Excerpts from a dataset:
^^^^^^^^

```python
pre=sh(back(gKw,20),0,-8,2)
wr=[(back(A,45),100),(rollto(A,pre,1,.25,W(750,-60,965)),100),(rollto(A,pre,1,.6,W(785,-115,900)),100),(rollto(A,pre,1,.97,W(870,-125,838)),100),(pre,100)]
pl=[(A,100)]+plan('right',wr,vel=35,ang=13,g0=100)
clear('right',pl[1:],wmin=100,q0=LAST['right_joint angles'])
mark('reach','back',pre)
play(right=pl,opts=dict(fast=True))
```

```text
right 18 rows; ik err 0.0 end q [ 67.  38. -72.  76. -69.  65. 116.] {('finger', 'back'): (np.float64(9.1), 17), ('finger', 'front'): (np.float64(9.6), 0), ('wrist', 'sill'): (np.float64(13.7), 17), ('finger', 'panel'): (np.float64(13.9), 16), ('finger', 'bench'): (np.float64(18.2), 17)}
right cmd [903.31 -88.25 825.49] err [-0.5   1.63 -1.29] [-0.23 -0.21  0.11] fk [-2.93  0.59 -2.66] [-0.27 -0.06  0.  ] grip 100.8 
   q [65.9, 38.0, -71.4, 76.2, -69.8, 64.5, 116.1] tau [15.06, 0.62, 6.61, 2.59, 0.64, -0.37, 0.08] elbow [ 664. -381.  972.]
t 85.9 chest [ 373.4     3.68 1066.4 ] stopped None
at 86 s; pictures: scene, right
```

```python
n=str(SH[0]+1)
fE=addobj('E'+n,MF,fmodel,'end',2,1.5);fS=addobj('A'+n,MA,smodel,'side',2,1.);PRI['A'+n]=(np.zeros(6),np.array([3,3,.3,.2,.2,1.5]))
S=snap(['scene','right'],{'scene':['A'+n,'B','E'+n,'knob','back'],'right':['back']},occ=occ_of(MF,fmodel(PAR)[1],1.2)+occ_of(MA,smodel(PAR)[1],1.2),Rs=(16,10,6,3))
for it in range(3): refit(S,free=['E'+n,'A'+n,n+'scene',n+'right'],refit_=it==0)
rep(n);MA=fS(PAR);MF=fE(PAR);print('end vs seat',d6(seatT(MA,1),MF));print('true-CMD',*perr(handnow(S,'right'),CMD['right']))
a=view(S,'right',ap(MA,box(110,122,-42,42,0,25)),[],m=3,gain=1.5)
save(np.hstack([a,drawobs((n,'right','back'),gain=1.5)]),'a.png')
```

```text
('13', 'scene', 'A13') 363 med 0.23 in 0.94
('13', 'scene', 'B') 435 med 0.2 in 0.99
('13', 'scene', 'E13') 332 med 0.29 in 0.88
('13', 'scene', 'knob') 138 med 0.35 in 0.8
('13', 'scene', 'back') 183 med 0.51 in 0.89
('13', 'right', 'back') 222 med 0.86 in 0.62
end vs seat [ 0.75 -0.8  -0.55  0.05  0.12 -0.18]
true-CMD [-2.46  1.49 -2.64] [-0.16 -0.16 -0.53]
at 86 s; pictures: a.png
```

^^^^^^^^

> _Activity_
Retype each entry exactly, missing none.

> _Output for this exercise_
```python
pre=sh(back(gKw,20),0,-8,2)
wr=[(back(A,45),100),(rollto(A,pre,1,.25,W(750,-60,965)),100),(rollto(A,pre,1,.6,W(785,-115,900)),100),(rollto(A,pre,1,.97,W(870,-125,838)),100),(pre,100)]
pl=[(A,100)]+plan('right',wr,vel=35,ang=13,g0=100)
clear('right',pl[1:],wmin=100,q0=LAST['right_joint angles'])
mark('reach','back',pre)
play(right=pl,opts=dict(fast=True))
```

```text
right 18 rows; ik err 0.0 end q [ 67.  38. -72.  76. -69.  65. 116.] {('finger', 'back'): (np.float64(9.1), 17), ('finger', 'front'): (np.float64(9.6), 0), ('wrist', 'sill'): (np.float64(13.7), 17), ('finger', 'panel'): (np.float64(13.9), 16), ('finger', 'bench'): (np.float64(18.2), 17)}
right cmd [903.31 -88.25 825.49] err [-0.5   1.63 -1.29] [-0.23 -0.21  0.11] fk [-2.93  0.59 -2.66] [-0.27 -0.06  0.  ] grip 100.8 
   q [65.9, 38.0, -71.4, 76.2, -69.8, 64.5, 116.1] tau [15.06, 0.62, 6.61, 2.59, 0.64, -0.37, 0.08] elbow [ 664. -381.  972.]
t 85.9 chest [ 373.4     3.68 1066.4 ] stopped None
at 86 s; pictures: scene, right
```

```python
n=str(SH[0]+1)
fE=addobj('E'+n,MF,fmodel,'end',2,1.5);fS=addobj('A'+n,MA,smodel,'side',2,1.);PRI['A'+n]=(np.zeros(6),np.array([3,3,.3,.2,.2,1.5]))
S=snap(['scene','right'],{'scene':['A'+n,'B','E'+n,'knob','back'],'right':['back']},occ=occ_of(MF,fmodel(PAR)[1],1.2)+occ_of(MA,smodel(PAR)[1],1.2),Rs=(16,10,6,3))
for it in range(3): refit(S,free=['E'+n,'A'+n,n+'scene',n+'right'],refit_=it==0)
rep(n);MA=fS(PAR);MF=fE(PAR);print('end vs seat',d6(seatT(MA,1),MF));print('true-CMD',*perr(handnow(S,'right'),CMD['right']))
a=view(S,'right',ap(MA,box(110,122,-42,42,0,25)),[],m=3,gain=1.5)
save(np.hstack([a,drawobs((n,'right','back'),gain=1.5)]),'a.png')
```

```text
('13', 'scene', 'A13') 363 med 0.23 in 0.94
('13', 'scene', 'B') 435 med 0.2 in 0.99
('13', 'scene', 'E13') 332 med 0.29 in 0.88
('13', 'scene', 'knob') 138 med 0.35 in 0.8
('13', 'scene', 'back') 183 med 0.51 in 0.89
('13', 'right', 'back') 222 med 0.86 in 0.62
end vs seat [ 0.75 -0.8  -0.55  0.05  0.12 -0.18]
true-CMD [-2.46  1.49 -2.64] [-0.16 -0.16 -0.53]
at 86 s; pictures: a.png
```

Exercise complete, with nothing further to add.